The city’s education administration invested NIS 400 million this year to create 400 new classrooms in east Jerusalem. According to official figures released since last year by the ministry, there is still a shortage of some 400 classrooms for the Arab population of the city.
Financing of classrooms is the ministry’s responsibility, but it is the municipality’s obligation to find an appropriate location and to build the classrooms. This year, east Jerusalem will gain 58 newly built classrooms as well as 10 new pre-school classes, six of them for children with special needs.
A total of 10,404 pupils will study this year in state secular and religious preschools. The number of children who started first grade this week in state secular and religious schools is 3,872. The city’s haredi administration has decided to add 1,182 classrooms at a cost of NIS 700 million; The municipality did not specify how long the construction will take.

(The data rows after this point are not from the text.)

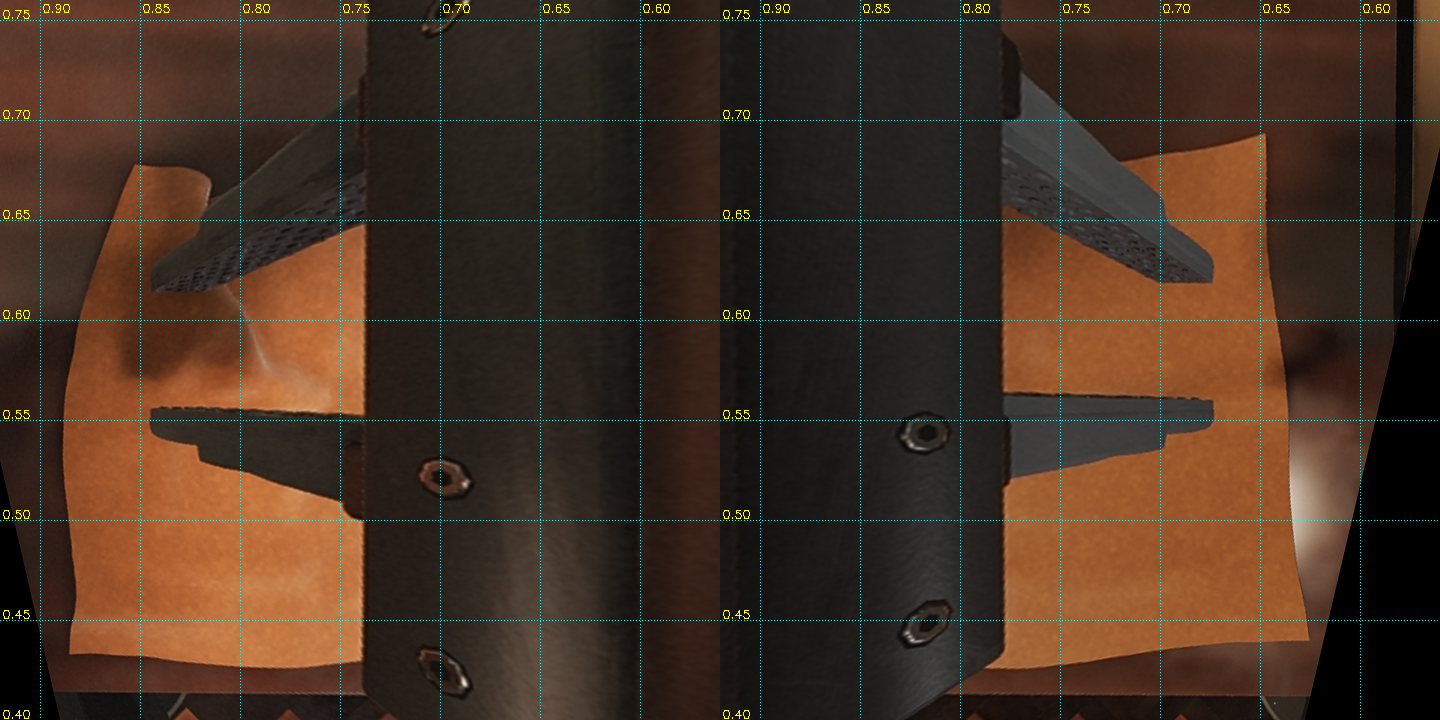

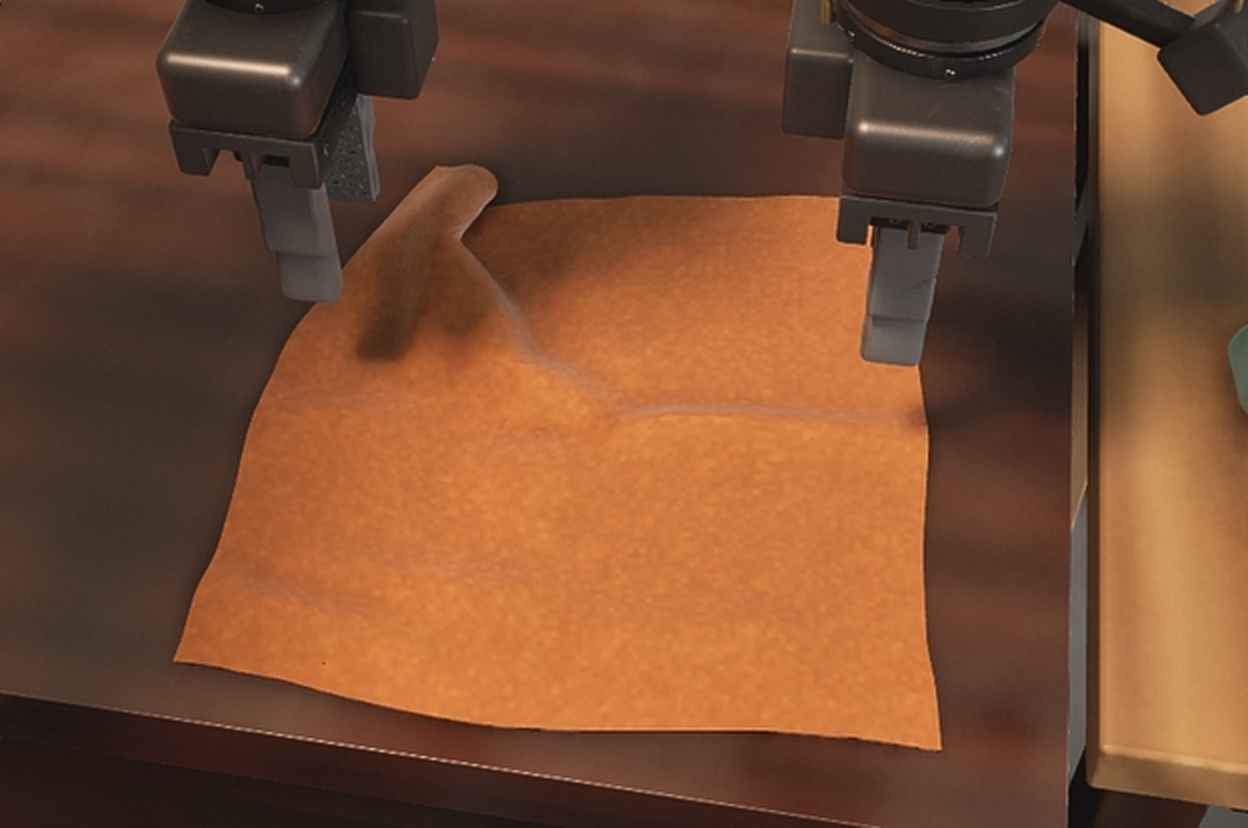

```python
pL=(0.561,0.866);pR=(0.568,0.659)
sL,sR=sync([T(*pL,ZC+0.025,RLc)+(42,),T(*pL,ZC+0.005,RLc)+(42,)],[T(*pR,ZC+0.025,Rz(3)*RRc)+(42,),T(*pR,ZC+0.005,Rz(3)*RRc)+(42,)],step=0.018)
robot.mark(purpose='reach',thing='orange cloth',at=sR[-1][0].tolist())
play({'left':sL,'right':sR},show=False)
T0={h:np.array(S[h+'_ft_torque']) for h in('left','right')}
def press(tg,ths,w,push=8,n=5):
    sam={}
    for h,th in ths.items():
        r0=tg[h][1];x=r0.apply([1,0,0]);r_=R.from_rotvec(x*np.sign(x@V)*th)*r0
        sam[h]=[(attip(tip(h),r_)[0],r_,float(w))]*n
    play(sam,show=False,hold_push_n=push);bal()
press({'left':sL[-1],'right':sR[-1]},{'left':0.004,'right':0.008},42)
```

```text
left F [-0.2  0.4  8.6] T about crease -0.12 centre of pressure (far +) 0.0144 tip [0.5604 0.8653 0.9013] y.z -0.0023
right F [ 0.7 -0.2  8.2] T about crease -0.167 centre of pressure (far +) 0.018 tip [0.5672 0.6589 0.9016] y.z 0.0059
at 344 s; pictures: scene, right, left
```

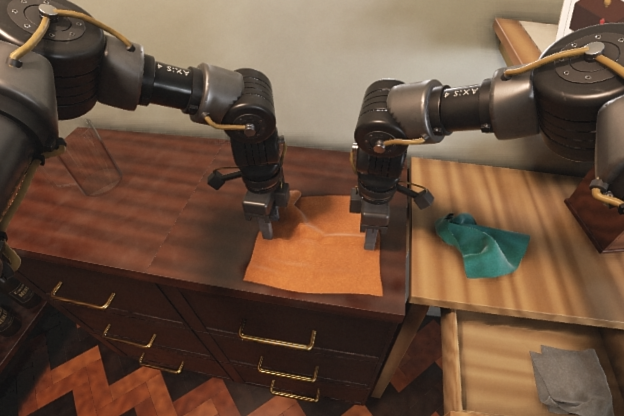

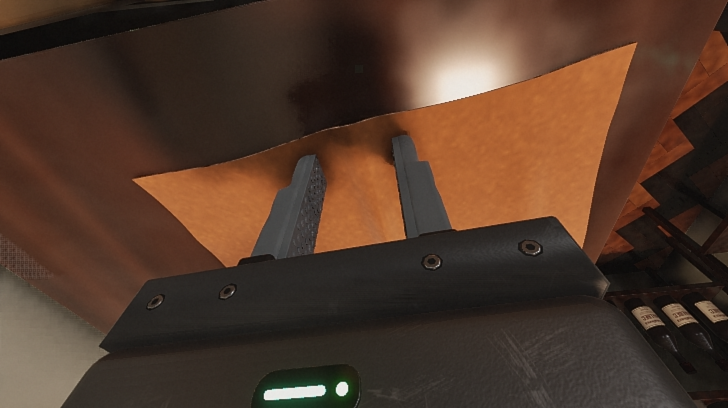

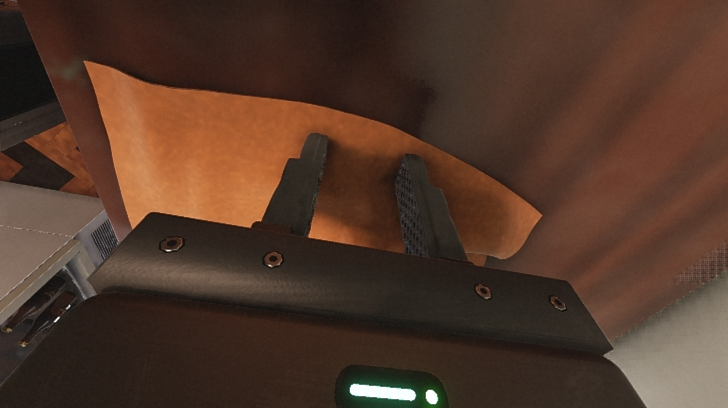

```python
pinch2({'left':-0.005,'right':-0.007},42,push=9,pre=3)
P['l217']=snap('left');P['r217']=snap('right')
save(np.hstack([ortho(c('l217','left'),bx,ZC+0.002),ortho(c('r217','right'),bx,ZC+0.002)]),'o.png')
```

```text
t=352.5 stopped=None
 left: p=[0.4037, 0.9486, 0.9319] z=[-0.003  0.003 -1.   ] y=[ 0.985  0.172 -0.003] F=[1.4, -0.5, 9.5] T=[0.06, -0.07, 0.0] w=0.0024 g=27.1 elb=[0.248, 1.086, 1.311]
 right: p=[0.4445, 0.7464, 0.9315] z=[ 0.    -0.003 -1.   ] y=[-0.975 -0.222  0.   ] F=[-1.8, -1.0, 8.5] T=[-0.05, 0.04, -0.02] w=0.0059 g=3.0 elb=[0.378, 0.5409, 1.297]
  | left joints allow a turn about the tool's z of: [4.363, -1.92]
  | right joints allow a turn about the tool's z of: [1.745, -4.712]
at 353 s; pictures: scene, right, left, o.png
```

This year, 30 classrooms have been made accessible for disabled pupils throughout the city, in addition to the 86 that were made accessible in the past three years.
Two thousand computers have been dispatched to the city’s teachers, and as of this month, the first 25 preschool teachers received laptops in the framework of the extended “A Laptop for Every Teacher” project launched by the mayor two years ago.
One hundred and thirty thousand of the city’s children will study in state-run secular, religious and Arab schools this year. Twenty thousand Arab children will study in private schools. One hundred thousand haredi pupils will study in haredi institutions (compared to 93,000 last year).
And going from numbers to names: The most popular names in secular state schools in Jerusalem are Aya (girls) and Daniel (boys); in religious state schools they are Shira (girls) and Daniel (boys); in the haredi system they Sara (girls) and David (boys) and in Arab schools they are Sadin (girls) and Muhammad (boys).